Tegen deze beslissing kan in de volgende gevallen schriftelijk beroep worden ingesteld bij het Centraal Tuchtcollege voor de Gezondheidszorg:

a.       Heeft u de klacht ingediend? Dan kunt u in beroep als

- het college u of uw klacht geheel of gedeeltelijk niet-ontvankelijk heeft verklaard of

- als de klacht geheel of gedeeltelijk ongegrond is verklaard.

Bij een gedeeltelijke niet-ontvankelijkverklaring of een gedeeltelijke ongegrondverklaring kan uw beroep alleen betrekking hebben op dat deel van de beslissing.

b.      Is de klacht tegen u gericht? Dan kunt u altijd in beroep.

c.       Ook de inspecteur van de Inspectie Gezondheidszorg en Jeugd kan beroep instellen.

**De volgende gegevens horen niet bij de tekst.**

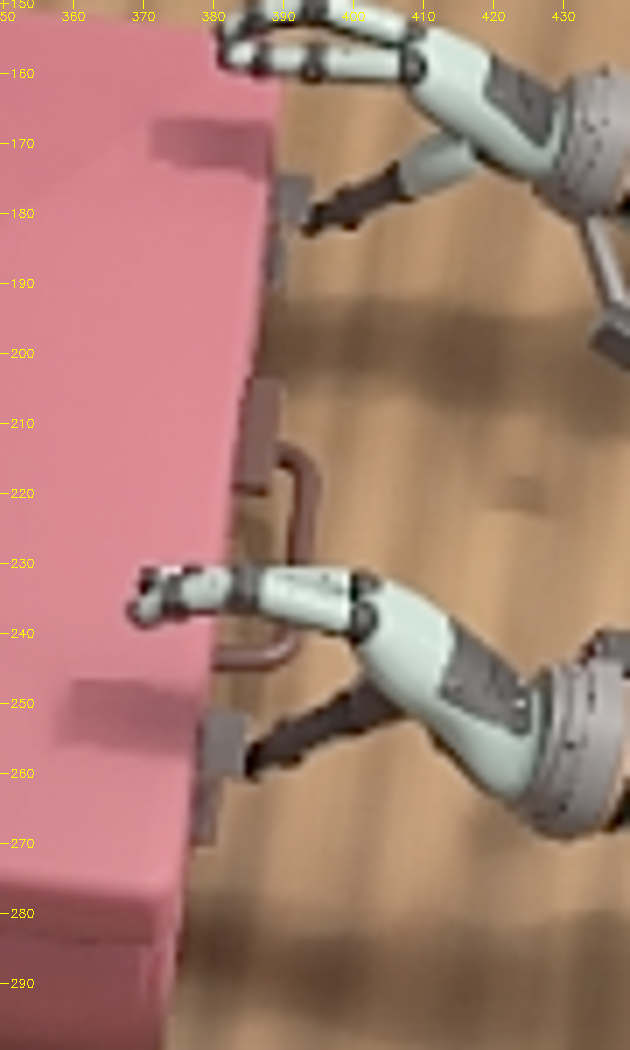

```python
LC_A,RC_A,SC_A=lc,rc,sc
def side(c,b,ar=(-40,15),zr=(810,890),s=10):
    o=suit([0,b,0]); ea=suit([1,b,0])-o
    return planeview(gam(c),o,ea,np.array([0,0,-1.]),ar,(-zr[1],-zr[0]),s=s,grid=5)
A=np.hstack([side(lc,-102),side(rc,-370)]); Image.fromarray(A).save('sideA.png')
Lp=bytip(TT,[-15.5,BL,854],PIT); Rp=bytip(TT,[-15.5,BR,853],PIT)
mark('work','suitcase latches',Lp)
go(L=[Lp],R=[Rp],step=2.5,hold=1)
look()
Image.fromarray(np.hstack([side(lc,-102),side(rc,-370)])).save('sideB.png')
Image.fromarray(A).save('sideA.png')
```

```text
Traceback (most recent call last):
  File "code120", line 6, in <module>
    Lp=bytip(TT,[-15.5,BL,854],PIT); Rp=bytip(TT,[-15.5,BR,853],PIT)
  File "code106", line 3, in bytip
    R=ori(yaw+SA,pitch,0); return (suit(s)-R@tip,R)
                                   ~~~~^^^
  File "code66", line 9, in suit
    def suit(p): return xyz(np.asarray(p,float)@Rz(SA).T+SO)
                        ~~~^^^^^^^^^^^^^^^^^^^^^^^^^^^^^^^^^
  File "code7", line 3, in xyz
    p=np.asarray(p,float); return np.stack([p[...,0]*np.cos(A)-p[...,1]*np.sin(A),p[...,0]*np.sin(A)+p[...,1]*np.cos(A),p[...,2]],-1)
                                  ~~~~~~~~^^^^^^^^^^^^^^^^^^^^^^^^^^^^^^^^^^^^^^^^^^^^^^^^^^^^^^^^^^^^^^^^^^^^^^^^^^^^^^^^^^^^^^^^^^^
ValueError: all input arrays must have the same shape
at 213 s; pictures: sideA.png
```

U moet het beroepschrift richten aan het Centraal Tuchtcollege voor de Gezondheidszorg, maar opsturen naar de secretaris van het Regionaal Tuchtcollege voor de Gezondheidszorg te Den Haag. Daar moet het zijn ontvangen binnen zes weken nadat de beslissing aan u is verstuurd.

Als u beroep instelt, moet u € 50,- griffierecht betalen aan het Centraal Tuchtcollege voor de Gezondheidszorg. U ontvangt hierover bericht. Als u geheel of gedeeltelijk in het gelijk wordt gesteld, wordt het griffierecht aan u terugbetaald.